Те колоссальные жертвы, которые потребовало от населения затеянное Врангелем предприятие, усугубляли нерасположение крестьян к «русской» армии. Лошади, упряжь, телеги, скот — все быстро истреблялось беспощадным Молохом. Крестьяне предвидели, что на следующий год им не на чем будет обрабатывать свой тучный чернозем, что богатейший край запустеет, высохнут их молочные реки, расползутся кисельные берега.
При всем том население, особенно молокане и баптисты, проявляли чисто русское гостеприимство. Радушно поили и кормили нас, но отнюдь не из сочувствия к делу Врангеля, а из природного человеколюбия и — увы! — из сожаления.
Бедненькие! Сколько вам приходится мыкаться по свету. Небось соскучились по родным? Некому и позаботиться о вас, — причитали сердобольные хозяйки.
Что же, о. Андроник, — говорил я нашему корпусному священнику, вот вы утверждаете, что мы делаем народное дело, а народ не чувствует органической связи с нами и ждет, не дождется, когда мы уберемся за Перекоп.
Здесь, видите ли, не настоящая Россия. Тут всякие сектанты или немцы-колонисты. Молокане ушли от православия и перестали быть истинно русскими людьми. Колонисты, — меннониты, немцы, болгары, — совсем уж не наши, хохлы тоже не наш брат, великоросс.
О. Андроник не ошибался. Тут была не настоящая Россия. Настоящая же, — рязанская, калужская, московская, тульская, — стояла против нас, с ощетиненными красноармейскими штыками.
Стесня сердце, крестьянство Таврии мирилось с реквизициями, с ропотом выполняло подводную повинность, но совершенно отказывалось подчиняться приказам о мобилизации. Можно смело сказать, что ни одна врангелевская мобилизация не прошла. В июле в дер. Ново-Васильевке, где около 10000 населения, в назначенный для призыва день на сборный пункт не явился ни один человек. Молодежь убегала в степь или скрывалась в соседних деревнях.
Скоро милостивый к крестьянству лик белого вождя начал омрачаться. Посыпались угрозы предавать ослушников военно-полевому суду.
Не помогло.
Приступили к насильственному набору. В деревнях устраивалась охота за черепами. В то время, как одна часть армии Врангеля сражалась против большевиков, другая вела операции против уклоняющегося от призыва молодняка по всем правилам военной науки. С ночи деревню, точно неприятельскую позицию, окружали цепями, на рассвете приступали к штурму, т. е. к повальным обыскам. У выходов из деревни ставились посты.
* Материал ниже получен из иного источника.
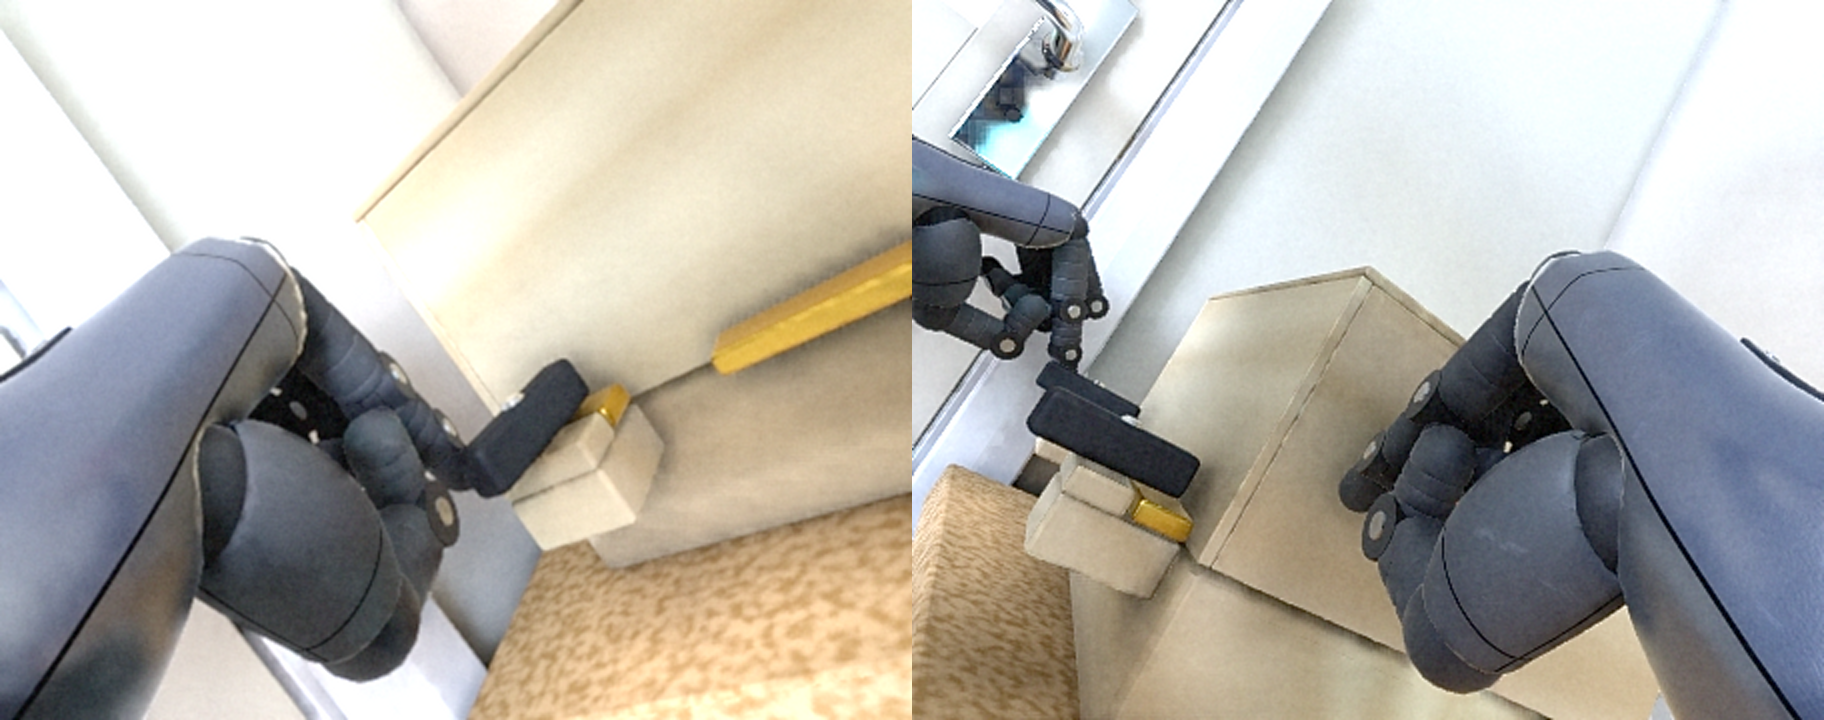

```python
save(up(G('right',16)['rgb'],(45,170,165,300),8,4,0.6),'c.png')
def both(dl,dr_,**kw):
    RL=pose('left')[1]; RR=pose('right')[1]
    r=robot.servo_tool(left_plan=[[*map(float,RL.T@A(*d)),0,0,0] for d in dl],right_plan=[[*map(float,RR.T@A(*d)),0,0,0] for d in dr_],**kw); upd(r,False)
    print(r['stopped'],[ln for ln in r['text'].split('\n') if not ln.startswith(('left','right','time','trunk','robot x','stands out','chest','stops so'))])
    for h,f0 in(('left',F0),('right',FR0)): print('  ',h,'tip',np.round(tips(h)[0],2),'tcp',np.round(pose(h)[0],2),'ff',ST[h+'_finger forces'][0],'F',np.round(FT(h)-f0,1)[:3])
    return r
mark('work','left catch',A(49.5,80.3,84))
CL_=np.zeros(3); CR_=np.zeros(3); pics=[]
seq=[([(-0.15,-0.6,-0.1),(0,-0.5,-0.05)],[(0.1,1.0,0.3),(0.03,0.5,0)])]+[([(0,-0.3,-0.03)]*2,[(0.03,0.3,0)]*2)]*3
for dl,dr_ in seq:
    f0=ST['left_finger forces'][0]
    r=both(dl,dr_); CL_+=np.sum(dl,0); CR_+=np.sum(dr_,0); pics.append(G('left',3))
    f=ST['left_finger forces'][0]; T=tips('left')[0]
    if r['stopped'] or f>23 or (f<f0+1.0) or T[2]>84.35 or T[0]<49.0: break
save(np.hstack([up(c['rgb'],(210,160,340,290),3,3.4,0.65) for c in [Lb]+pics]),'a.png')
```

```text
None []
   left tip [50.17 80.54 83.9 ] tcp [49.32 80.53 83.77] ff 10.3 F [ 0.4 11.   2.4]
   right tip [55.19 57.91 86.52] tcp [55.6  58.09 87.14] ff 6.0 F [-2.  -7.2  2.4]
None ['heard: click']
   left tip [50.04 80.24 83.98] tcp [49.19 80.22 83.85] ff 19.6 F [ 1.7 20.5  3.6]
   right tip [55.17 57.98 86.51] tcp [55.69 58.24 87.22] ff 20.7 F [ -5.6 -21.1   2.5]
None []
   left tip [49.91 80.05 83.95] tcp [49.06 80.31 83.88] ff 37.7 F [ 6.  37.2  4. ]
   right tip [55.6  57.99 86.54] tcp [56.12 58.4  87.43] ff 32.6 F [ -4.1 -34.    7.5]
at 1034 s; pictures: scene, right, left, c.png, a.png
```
Особые дозоры следили затем, чтобы кто-нибудь по задворкам не скрылся в степь.
Я сам был свидетелем такой ловли в дер. Ганновке (Бердянского уезда). Проезжая утром по деревне, услышал рев и причитания.
Из одной хаты вышел поручик пешей комендантской сотни нашего штаба Волков с казаками, ведя за собой живой товар.
Два дня уж мучусь тут… Ничего противнее не приходилось исполнять за всю свою жизнь. На фронт, куда угодно с радостью пойду, лишь бы не на этакое дело, — с искренной скорбью на лице обратился он ко мне, подходя к моей «тачанке».